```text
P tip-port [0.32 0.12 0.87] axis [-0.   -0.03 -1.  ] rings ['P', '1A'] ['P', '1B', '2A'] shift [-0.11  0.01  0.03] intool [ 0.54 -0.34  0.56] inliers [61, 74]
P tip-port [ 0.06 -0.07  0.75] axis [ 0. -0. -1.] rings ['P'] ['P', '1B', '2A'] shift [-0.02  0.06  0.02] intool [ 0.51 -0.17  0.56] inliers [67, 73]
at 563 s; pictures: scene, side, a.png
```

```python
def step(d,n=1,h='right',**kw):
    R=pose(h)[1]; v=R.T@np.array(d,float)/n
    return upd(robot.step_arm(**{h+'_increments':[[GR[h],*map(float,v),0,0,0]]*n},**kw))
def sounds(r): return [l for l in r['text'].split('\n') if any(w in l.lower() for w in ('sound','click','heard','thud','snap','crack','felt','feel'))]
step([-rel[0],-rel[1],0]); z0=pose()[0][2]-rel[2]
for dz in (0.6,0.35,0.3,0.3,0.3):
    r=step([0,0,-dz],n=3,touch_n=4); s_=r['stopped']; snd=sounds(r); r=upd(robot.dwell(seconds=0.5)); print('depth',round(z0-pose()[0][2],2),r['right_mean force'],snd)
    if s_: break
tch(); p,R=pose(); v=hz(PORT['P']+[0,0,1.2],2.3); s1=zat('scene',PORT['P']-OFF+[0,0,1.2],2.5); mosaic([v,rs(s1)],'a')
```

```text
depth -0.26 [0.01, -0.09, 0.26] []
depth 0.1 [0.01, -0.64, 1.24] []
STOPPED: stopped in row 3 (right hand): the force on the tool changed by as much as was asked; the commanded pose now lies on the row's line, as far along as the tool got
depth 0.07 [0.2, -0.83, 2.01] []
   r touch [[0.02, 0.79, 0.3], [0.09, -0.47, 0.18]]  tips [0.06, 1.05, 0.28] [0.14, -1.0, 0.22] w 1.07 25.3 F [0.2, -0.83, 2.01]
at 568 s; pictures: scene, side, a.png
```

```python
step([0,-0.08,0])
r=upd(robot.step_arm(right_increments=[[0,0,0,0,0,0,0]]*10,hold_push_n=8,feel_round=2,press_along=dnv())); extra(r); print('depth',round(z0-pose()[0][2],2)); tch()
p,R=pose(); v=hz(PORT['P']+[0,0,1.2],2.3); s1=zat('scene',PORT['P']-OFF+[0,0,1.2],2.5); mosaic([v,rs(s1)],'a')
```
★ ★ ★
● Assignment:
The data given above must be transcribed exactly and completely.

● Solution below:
```text
P tip-port [0.32 0.12 0.87] axis [-0.   -0.03 -1.  ] rings ['P', '1A'] ['P', '1B', '2A'] shift [-0.11  0.01  0.03] intool [ 0.54 -0.34  0.56] inliers [61, 74]
P tip-port [ 0.06 -0.07  0.75] axis [ 0. -0. -1.] rings ['P'] ['P', '1B', '2A'] shift [-0.02  0.06  0.02] intool [ 0.51 -0.17  0.56] inliers [67, 73]
at 563 s; pictures: scene, side, a.png
```

```python
def step(d,n=1,h='right',**kw):
    R=pose(h)[1]; v=R.T@np.array(d,float)/n
    return upd(robot.step_arm(**{h+'_increments':[[GR[h],*map(float,v),0,0,0]]*n},**kw))
def sounds(r): return [l for l in r['text'].split('\n') if any(w in l.lower() for w in ('sound','click','heard','thud','snap','crack','felt','feel'))]
step([-rel[0],-rel[1],0]); z0=pose()[0][2]-rel[2]
for dz in (0.6,0.35,0.3,0.3,0.3):
    r=step([0,0,-dz],n=3,touch_n=4); s_=r['stopped']; snd=sounds(r); r=upd(robot.dwell(seconds=0.5)); print('depth',round(z0-pose()[0][2],2),r['right_mean force'],snd)
    if s_: break
tch(); p,R=pose(); v=hz(PORT['P']+[0,0,1.2],2.3); s1=zat('scene',PORT['P']-OFF+[0,0,1.2],2.5); mosaic([v,rs(s1)],'a')
```

```text
depth -0.26 [0.01, -0.09, 0.26] []
depth 0.1 [0.01, -0.64, 1.24] []
STOPPED: stopped in row 3 (right hand): the force on the tool changed by as much as was asked; the commanded pose now lies on the row's line, as far along as the tool got
depth 0.07 [0.2, -0.83, 2.01] []
   r touch [[0.02, 0.79, 0.3], [0.09, -0.47, 0.18]]  tips [0.06, 1.05, 0.28] [0.14, -1.0, 0.22] w 1.07 25.3 F [0.2, -0.83, 2.01]
at 568 s; pictures: scene, side, a.png
```

```python
step([0,-0.08,0])
r=upd(robot.step_arm(right_increments=[[0,0,0,0,0,0,0]]*10,hold_push_n=8,feel_round=2,press_along=dnv())); extra(r); print('depth',round(z0-pose()[0][2],2)); tch()
p,R=pose(); v=hz(PORT['P']+[0,0,1.2],2.3); s1=zat('scene',PORT['P']-OFF+[0,0,1.2],2.5); mosaic([v,rs(s1)],'a')
```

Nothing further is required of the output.